Here we read: Alan Rogers addresses the political controversy over the theory of evolution…
The comment about “a political controversy” inspired the following.
First of all, the theory of evolution (whatever that means) is so plastic, so poorly defined, and so perfectly designed to be amenable to any subjective or a priori interpretation that it is essentially vacuous as a scientific hypothesis, much less a theory. It is also cleverly designed to be impervious to negation or even challenge, due to its infinite logical and evidential plasticity.
It’s not a political controversy. It is:
1) An evidential controversy (for example, the fossil record, especially the Cambrian explosion).
2) A logical and computational controversy (the insufficiency of random errors producing highly complex, functionally integrated, self-correcting computer code).
3) A mathematical controversy (clearly insufficient probabilistic resources for anything but the most trivial changes based on Darwinian mechanisms).
Politics have nothing to do with any of this.
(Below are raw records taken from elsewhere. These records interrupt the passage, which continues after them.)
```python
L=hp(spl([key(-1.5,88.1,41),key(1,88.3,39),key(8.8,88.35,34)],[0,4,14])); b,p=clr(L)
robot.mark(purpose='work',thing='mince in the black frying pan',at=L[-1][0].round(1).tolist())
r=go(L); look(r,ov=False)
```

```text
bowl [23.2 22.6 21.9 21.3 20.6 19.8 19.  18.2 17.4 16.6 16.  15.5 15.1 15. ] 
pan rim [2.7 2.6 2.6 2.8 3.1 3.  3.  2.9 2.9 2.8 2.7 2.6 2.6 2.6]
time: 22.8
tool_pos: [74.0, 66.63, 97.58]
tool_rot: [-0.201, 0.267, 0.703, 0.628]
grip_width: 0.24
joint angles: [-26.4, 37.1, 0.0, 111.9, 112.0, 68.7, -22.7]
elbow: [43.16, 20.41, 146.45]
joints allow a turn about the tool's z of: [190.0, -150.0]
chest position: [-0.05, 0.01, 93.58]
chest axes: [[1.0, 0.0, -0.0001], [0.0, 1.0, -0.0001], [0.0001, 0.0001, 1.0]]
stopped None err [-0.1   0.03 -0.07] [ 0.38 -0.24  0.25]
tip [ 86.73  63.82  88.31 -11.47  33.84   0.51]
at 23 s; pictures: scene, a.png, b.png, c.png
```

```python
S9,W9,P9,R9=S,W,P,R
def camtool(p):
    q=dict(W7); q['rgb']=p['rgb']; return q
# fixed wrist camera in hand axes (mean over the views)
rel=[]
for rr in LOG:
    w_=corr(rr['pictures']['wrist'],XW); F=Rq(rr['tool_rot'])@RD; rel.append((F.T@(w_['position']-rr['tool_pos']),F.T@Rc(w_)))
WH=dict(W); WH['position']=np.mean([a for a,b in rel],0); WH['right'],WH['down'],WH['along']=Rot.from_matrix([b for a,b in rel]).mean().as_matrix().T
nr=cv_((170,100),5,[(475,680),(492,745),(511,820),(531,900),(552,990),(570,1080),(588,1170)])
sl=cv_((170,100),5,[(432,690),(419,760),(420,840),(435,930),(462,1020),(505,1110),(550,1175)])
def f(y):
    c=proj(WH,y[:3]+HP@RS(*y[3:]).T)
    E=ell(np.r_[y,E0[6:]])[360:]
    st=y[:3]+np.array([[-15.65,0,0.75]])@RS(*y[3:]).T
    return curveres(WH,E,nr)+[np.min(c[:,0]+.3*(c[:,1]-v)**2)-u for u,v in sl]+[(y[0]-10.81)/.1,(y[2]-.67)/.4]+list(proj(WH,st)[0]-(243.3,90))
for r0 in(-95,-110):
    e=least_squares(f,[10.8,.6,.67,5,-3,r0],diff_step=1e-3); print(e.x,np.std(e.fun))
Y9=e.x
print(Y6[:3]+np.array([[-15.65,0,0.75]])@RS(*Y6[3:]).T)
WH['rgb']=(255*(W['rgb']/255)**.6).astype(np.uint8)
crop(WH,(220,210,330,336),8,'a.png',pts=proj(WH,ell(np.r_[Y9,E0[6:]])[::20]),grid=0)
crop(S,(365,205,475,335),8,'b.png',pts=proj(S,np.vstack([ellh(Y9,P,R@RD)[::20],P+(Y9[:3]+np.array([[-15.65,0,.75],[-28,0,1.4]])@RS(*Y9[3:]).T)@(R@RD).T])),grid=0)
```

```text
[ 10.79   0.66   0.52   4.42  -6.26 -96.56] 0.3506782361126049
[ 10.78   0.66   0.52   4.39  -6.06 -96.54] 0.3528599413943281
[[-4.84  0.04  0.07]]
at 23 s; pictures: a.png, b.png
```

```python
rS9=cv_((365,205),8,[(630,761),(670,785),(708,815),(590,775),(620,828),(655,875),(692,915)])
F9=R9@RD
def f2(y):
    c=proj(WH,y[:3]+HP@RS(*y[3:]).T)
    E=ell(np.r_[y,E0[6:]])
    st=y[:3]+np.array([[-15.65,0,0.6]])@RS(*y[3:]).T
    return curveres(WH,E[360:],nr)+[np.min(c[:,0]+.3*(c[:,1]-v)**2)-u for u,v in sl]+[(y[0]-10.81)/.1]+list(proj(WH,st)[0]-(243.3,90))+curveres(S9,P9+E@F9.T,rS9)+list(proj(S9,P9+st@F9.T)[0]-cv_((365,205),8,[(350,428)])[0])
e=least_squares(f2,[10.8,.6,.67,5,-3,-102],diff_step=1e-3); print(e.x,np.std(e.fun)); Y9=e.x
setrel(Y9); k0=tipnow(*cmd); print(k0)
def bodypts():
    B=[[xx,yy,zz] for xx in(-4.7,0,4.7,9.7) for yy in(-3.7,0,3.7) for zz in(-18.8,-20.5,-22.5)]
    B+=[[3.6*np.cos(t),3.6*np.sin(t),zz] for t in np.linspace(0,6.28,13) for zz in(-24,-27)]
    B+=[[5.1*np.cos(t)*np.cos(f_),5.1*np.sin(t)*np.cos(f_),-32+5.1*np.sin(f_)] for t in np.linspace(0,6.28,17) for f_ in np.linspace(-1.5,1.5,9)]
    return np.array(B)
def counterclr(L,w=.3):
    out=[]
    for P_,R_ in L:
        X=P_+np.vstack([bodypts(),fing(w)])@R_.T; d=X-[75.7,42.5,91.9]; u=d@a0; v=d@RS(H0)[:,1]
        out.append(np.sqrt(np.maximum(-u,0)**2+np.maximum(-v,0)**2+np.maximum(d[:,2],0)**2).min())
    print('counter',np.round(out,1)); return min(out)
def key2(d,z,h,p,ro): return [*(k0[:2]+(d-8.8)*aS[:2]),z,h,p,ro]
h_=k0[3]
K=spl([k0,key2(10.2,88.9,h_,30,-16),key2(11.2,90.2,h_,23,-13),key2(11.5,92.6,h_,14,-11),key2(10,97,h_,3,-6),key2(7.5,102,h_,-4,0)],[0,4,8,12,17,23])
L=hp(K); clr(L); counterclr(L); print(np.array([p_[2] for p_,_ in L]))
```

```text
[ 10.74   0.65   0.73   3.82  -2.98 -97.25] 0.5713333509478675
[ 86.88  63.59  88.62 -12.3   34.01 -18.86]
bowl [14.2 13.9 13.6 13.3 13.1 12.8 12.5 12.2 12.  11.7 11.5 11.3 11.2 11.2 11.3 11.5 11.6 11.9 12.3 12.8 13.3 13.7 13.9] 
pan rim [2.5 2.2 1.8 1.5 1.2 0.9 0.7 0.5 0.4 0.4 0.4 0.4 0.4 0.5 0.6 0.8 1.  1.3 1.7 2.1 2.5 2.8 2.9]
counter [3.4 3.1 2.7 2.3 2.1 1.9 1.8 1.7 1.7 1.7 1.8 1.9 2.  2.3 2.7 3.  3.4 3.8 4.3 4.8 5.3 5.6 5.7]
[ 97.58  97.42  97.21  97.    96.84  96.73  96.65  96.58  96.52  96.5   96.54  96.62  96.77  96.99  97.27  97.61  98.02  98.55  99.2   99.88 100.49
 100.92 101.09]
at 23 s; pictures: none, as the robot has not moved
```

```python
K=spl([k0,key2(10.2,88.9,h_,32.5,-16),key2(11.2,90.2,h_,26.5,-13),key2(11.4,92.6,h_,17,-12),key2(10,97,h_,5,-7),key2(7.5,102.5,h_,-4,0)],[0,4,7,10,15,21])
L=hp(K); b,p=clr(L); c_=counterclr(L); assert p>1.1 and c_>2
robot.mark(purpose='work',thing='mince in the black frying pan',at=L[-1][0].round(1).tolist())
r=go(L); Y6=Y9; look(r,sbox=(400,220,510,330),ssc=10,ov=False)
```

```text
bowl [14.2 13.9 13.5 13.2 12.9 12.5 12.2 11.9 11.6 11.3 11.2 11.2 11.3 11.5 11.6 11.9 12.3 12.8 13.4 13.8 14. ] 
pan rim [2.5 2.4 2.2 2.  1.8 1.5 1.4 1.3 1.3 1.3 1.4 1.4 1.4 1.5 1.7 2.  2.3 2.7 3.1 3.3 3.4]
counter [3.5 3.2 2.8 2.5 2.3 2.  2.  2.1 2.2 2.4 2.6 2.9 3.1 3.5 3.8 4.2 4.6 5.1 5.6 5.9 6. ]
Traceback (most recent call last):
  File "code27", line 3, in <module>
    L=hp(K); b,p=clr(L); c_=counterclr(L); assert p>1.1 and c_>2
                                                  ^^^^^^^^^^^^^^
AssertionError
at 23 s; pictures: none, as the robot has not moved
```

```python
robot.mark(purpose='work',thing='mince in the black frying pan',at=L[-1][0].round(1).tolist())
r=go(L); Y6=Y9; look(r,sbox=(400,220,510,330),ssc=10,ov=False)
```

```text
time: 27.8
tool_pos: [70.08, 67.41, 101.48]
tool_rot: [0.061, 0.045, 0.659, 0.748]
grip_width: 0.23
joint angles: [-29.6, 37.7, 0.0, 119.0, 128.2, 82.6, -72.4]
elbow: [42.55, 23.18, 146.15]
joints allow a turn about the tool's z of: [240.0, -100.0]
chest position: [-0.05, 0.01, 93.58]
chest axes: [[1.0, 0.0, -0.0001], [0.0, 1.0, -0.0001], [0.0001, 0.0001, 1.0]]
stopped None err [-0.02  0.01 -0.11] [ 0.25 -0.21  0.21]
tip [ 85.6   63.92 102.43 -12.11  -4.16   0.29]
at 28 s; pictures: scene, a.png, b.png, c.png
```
It’s just basic reason, logic, and evidence.
If “evolution” means that living things have changed over time, and they share many characteristics and DNA code, but we don’t have any idea how this could have happened without some kind of intelligent design — then count me as an evolutionist.
Otherwise, Alan Rogers, don’t try to con me with transparent BS. I’m not stupid or poorly educated.
Move along to another potential victim.